Definitions

from The American Heritage® Dictionary of the English Language, 5th Edition.

  • noun An injury to an organism, especially one in which the skin or another external surface is torn, pierced, cut, or otherwise broken.
  • noun An injury to the feelings.
  • intransitive verb To inflict wounds or a wound on.
  • intransitive verb To inflict wounds or a wound.

from The Century Dictionary.

  • To hurt by violence; cut, slash, or lacerate; injure; damage: as, to wound the head or the arm; to wound a tree.
  • Figuratively, to cause injury or harm to; specifically, of persons, to hurt the feelings of; pain.
  • To inflict hurt or injury, either physically or morally.
  • Preterit and past participle of wind.
  • noun In surgery, a solution of continuity of any of the tissues of the body, involving also the skin or mucous membrane of the part, caused by some external agent, and not the result of disease.
  • noun In medical jurisprudence, any lesion of the body resulting from external violence, whether accompanied or not by rupture of the skin or mucous membrane—thus differing from the meaning of the word when used in surgery.
  • noun A breach or hurt of the bark and wood of a tree, or of the bark and substance of other plants.
  • noun Figuratively, injury; hurt; harm: as, a wound given to credit or reputation, feelings, etc.: often specifically applied in literature to the pangs of love.
  • noun Plague.
  • noun In heraldry, a roundel purpure.

from the GNU version of the Collaborative International Dictionary of English.

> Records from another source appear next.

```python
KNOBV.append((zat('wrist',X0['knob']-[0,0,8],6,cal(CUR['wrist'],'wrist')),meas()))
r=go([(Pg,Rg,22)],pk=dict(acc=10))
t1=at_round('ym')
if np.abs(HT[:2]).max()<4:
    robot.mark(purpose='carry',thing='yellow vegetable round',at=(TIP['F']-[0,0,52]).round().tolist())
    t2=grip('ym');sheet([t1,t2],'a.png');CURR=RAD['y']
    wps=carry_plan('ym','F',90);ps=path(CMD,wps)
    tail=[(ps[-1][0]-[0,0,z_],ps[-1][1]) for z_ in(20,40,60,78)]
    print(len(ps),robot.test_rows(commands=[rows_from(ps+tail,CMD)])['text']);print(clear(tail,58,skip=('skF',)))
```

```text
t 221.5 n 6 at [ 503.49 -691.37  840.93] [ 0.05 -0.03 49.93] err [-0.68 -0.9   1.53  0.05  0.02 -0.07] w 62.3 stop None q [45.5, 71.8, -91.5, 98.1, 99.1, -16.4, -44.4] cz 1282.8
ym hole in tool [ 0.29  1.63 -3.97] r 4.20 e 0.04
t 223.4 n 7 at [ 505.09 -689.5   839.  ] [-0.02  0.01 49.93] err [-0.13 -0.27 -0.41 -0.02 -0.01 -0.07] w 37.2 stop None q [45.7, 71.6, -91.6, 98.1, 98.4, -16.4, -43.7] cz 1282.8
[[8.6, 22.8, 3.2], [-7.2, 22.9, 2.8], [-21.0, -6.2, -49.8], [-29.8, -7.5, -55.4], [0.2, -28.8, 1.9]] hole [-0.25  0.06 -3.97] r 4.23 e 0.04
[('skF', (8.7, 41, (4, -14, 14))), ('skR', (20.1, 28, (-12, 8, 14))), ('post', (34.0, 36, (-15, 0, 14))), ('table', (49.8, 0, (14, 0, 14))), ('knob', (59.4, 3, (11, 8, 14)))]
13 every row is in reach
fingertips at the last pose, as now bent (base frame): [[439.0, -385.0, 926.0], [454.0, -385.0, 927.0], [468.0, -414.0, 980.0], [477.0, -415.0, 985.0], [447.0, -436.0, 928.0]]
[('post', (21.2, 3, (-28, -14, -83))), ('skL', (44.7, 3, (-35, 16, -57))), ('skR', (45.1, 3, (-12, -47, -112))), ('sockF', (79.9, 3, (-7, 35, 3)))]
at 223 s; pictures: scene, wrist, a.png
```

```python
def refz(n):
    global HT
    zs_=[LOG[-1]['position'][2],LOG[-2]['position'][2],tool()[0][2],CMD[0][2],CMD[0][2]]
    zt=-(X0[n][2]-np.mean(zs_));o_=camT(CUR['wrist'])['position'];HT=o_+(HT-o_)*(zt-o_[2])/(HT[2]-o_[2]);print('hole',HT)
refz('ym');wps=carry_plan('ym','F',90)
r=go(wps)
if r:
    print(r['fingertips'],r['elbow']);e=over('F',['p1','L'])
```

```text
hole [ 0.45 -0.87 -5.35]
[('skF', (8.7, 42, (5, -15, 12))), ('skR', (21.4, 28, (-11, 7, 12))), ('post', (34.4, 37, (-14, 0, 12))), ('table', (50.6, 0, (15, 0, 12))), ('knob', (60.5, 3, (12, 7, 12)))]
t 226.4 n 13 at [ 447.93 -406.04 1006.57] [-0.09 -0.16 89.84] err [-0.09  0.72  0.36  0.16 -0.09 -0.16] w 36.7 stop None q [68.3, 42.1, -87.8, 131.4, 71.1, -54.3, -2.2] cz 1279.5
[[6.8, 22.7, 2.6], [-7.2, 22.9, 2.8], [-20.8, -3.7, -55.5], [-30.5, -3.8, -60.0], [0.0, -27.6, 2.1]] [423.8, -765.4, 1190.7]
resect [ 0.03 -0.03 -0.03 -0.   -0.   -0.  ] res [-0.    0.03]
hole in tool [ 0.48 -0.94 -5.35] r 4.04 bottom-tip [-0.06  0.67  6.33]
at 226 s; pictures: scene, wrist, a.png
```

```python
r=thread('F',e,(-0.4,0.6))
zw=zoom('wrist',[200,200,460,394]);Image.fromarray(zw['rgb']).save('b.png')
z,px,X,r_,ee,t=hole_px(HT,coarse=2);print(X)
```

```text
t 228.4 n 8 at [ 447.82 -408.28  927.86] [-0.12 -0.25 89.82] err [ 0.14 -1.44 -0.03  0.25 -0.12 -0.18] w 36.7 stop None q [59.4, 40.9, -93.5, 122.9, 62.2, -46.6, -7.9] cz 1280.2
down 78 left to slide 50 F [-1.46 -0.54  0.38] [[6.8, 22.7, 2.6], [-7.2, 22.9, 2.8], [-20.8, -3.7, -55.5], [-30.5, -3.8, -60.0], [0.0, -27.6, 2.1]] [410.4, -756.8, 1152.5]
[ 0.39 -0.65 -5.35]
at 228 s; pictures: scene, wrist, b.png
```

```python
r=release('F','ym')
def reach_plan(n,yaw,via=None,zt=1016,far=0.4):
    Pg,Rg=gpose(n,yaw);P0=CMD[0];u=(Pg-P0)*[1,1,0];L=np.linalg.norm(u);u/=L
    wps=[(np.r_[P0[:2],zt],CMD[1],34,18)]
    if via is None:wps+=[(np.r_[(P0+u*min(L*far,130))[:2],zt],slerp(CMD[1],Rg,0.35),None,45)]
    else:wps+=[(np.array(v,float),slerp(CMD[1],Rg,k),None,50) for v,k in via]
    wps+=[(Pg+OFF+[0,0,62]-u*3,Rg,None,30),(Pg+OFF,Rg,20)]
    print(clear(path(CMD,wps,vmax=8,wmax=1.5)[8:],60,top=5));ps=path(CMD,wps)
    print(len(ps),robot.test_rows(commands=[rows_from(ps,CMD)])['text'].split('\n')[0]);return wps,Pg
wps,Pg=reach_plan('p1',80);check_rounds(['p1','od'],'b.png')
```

  • imp. & p. p. of wind to twist, and wind to sound by blowing.
  • transitive verb To hurt by violence; to produce a breach, or separation of parts, in, as by a cut, stab, blow, or the like.
  • transitive verb To hurt the feelings of; to pain by disrespect, ingratitude, or the like; to cause injury to.
  • noun A hurt or injury caused by violence; specifically, a breach of the skin and flesh of an animal, or in the substance of any creature or living thing; a cut, stab, rent, or the like.
  • noun Fig.: An injury, hurt, damage, detriment, or the like, to feeling, faculty, reputation, etc.
  • noun (Criminal Law) An injury to the person by which the skin is divided, or its continuity broken; a lesion of the body, involving some solution of continuity.
  • noun (Zoöl.) an elongated swollen or tuberous gall on the branches of the grapevine, caused by a small reddish brown weevil (Ampeloglypter sesostris) whose larvæ inhabit the galls.

from Wiktionary, Creative Commons Attribution/Share-Alike License.

  • verb Simple past tense and past participle of wind.
  • noun An injury, such as a cut, stab, or tear, to a (usually external) part of the body.
  • noun figuratively A hurt to a person's feelings.
  • noun criminal law An injury to a person by which the skin is divided or its continuity broken.
  • verb transitive To hurt or injure (someone) by cutting, piercing, or tearing the skin.
  • verb transitive To hurt (a person's feelings).

from WordNet 3.0 Copyright 2006 by Princeton University. All rights reserved.

  • noun a figurative injury (to your feelings or pride)
  • noun the act of inflicting a wound
  • verb hurt the feelings of
  • noun an injury to living tissue (especially an injury involving a cut or break in the skin)
  • noun a casualty to military personnel resulting from combat
  • adjective put in a coil
  • verb cause injuries or bodily harm to

Etymologies

from The American Heritage® Dictionary of the English Language, 4th Edition

[Middle English, from Old English wund; see wen- in Indo-European roots.]

from Wiktionary, Creative Commons Attribution/Share-Alike License

See wind (Etymology 2)

from Wiktionary, Creative Commons Attribution/Share-Alike License

Noun from Old English wund, from Proto-Germanic *wundō. Verb from Old English wundian, from Proto-Germanic *wundōnan. Indoeuropean cognates include Albanian unë ("piece of a broken pot, splinter").